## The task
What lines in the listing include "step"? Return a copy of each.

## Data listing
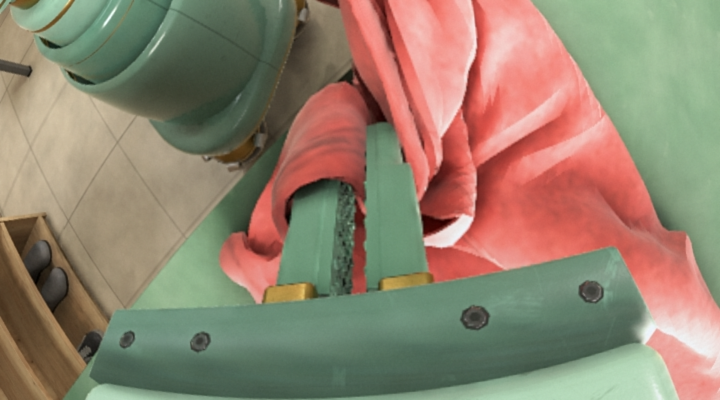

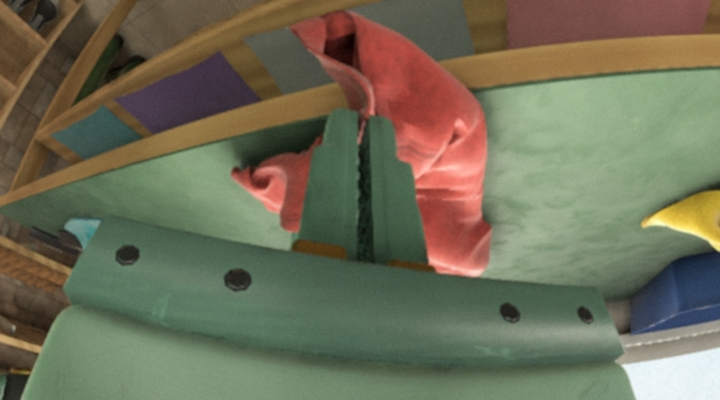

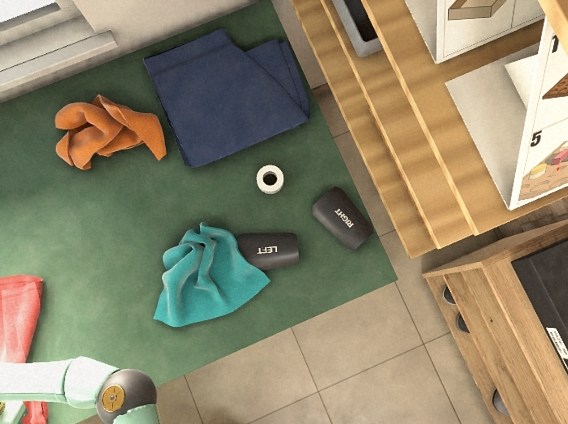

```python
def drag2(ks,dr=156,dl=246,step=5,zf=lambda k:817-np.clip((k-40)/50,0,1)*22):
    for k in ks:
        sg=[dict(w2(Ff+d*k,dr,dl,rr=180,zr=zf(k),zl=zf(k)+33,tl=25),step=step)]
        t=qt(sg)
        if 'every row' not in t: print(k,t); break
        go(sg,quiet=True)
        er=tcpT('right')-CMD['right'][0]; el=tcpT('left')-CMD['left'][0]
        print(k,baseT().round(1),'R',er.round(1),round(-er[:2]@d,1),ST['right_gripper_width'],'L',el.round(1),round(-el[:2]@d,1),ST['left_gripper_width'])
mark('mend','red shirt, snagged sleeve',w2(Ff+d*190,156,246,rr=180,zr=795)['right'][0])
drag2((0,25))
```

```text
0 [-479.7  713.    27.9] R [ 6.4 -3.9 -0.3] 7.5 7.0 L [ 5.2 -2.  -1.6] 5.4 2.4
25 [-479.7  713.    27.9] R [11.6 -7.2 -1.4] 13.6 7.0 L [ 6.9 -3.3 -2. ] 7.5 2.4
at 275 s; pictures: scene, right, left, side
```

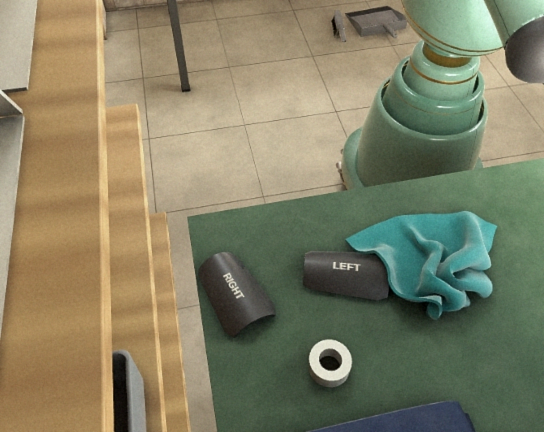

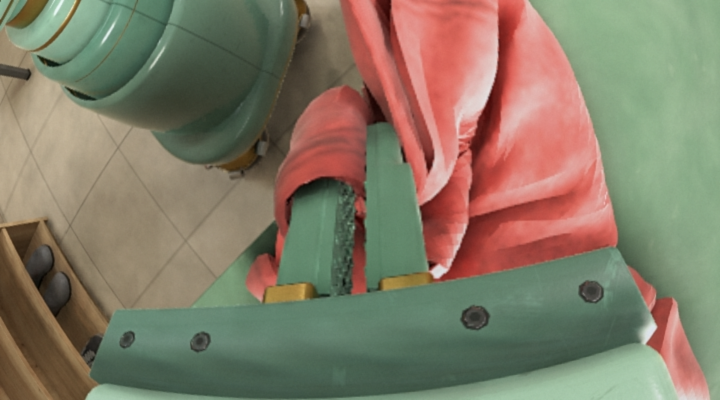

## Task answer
def drag2(ks,dr=156,dl=246,step=5,zf=lambda k:817-np.clip((k-40)/50,0,1)*22):
        sg=[dict(w2(Ff+d*k,dr,dl,rr=180,zr=zf(k),zl=zf(k)+33,tl=25),step=step)]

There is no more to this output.